Dave Markson looked up at the sky with a cloudy sort of gloom which the sky did not hold. Nature seemed to disagree with Markson in the most literal of ways when she did disagree at all. Dave frowned upon the birds. They responded by soaring higher into the blue and gave a laugh as hollow as their bones.

Markson's large fields are golden seas surrounded by wide stretches of green. Each stalk quaked in the breeze awaiting the mechanical reaper's sickle. Soon the wheat will be stacked in picture perfect sheaves. Soon, but not until Markson had one last pleasant stroll among the fearful shafts, and that would be at least one more week away.

Today Markson will work on his private garden that stocked his pantry. None of these vegetables will see the local farmer's market but, instead, will go straight to his table and canning preserves.

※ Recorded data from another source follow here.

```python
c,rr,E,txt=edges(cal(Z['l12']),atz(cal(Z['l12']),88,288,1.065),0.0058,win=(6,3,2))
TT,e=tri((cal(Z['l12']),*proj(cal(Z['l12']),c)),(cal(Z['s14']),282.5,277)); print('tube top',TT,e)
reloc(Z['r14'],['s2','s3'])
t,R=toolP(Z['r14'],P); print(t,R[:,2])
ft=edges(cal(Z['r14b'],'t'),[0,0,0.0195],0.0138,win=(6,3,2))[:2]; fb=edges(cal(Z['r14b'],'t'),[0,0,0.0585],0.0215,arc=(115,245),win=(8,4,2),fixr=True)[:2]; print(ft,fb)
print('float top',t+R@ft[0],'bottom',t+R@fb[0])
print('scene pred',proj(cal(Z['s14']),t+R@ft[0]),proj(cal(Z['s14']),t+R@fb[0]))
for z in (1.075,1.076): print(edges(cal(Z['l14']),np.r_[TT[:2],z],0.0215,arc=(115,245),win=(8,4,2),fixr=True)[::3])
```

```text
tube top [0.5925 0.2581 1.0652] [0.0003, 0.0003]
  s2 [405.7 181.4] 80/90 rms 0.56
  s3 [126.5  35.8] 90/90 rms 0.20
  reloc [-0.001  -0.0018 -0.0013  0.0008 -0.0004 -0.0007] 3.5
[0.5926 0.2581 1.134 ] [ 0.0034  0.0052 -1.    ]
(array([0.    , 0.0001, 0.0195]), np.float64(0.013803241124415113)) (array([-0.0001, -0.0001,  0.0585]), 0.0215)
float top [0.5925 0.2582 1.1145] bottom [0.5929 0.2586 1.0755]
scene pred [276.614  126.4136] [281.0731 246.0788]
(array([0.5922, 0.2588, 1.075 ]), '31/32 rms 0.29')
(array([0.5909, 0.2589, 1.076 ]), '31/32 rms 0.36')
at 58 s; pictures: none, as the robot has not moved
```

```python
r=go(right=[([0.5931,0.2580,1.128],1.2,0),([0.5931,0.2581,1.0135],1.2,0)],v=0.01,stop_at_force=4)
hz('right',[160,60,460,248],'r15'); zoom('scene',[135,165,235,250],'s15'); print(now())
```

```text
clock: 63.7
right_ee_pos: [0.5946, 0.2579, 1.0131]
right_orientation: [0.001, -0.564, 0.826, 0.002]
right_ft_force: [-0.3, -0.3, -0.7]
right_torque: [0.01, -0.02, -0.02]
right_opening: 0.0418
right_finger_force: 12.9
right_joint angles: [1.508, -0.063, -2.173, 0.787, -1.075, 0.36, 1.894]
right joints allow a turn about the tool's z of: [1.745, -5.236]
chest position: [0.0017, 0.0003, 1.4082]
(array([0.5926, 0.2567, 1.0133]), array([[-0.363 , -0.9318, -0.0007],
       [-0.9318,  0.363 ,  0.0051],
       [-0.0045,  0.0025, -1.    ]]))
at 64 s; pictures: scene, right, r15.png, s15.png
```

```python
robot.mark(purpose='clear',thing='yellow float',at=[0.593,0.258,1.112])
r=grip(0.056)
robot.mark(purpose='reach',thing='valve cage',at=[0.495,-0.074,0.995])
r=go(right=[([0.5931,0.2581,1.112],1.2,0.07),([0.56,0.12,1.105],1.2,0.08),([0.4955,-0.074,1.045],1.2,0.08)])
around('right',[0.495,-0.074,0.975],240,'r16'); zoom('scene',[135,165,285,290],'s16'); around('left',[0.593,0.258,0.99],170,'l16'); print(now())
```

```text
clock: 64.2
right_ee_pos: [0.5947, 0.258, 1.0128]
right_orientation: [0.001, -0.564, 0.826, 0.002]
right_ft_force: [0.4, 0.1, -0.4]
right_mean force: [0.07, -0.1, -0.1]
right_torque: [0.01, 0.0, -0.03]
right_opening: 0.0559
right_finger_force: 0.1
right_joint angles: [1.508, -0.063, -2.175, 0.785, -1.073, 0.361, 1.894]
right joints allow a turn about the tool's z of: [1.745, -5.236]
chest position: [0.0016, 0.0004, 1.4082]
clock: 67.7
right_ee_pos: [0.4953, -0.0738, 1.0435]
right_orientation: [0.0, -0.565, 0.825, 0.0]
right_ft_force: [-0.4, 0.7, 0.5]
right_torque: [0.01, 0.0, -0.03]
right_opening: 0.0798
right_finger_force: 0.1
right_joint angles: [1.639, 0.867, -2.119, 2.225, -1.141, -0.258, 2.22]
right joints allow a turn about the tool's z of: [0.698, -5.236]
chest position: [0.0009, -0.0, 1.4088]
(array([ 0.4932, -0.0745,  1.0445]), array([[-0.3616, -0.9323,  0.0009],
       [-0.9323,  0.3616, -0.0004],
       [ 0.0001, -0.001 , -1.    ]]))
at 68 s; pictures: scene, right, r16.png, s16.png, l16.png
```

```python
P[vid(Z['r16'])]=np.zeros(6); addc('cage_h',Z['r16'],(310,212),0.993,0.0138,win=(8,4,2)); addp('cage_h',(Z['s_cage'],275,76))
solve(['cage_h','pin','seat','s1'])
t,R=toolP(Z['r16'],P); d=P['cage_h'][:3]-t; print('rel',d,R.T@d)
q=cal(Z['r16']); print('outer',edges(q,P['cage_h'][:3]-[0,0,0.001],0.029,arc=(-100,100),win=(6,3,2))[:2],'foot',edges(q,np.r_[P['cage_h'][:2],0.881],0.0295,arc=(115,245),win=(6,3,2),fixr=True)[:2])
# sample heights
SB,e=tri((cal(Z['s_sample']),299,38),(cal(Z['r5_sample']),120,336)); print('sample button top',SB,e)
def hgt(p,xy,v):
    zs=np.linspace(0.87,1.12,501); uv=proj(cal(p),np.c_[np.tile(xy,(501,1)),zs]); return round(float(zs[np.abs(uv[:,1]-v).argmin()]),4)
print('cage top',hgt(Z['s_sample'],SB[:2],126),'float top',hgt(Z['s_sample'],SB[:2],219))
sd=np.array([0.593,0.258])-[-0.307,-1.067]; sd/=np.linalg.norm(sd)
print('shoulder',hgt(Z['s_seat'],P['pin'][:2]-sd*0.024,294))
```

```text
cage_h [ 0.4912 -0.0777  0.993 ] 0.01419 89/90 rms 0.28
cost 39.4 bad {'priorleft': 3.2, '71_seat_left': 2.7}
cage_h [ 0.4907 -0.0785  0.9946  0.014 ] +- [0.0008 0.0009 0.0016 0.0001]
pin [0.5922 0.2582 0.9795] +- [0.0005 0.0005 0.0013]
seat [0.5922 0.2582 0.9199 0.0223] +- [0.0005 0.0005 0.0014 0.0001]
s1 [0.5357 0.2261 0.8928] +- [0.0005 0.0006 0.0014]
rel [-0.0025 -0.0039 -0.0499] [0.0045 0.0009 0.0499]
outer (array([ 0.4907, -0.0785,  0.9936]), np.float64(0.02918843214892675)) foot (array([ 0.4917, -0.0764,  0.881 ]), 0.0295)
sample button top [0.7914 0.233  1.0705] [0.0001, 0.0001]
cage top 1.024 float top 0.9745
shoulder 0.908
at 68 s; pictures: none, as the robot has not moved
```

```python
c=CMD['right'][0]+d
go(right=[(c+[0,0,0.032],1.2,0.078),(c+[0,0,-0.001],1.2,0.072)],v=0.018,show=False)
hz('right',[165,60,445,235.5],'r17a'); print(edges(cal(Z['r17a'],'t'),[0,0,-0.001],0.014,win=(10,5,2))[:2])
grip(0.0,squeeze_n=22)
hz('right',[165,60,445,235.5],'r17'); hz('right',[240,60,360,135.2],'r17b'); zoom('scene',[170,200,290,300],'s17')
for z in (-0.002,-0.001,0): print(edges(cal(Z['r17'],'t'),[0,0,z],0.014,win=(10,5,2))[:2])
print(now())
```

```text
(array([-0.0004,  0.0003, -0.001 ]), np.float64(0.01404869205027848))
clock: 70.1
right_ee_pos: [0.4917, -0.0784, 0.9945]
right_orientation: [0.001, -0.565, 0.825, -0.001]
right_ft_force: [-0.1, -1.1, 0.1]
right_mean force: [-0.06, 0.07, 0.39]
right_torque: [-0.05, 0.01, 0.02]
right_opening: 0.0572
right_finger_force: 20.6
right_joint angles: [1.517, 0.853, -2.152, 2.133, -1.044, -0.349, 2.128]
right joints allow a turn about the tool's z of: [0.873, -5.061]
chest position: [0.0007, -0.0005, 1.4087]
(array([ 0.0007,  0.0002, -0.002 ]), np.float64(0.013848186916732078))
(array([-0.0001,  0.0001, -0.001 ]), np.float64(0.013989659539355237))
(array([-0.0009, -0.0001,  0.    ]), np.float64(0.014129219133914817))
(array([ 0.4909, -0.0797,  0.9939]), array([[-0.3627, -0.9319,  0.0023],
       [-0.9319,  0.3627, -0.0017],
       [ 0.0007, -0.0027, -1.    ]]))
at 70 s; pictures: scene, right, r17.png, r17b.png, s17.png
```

Swish, swish, swish went Markson's hoe over the soft earth as he cleared the weeds away from the crops. He worked for an hour on this small plot of land keeping his pace. Swish, swish, swish, clank! Markson stopped short, uncertain if he had really heard anything at all. With a shrug he resumed his work. Clank! This time he dropped to his knees and rooted around in the dirt so that he may curse the debris face to face.

Plucked out of the ground, like some foul weed, was a translucent stone that glowed a soft azure with the first shafts of light that struck it. There was no doubt in Markson's mind that this gleaming blue stone was worth more than the whole of his farm [including land value and equipment assets]. This certainly was the single most valuable crop he ever harvested.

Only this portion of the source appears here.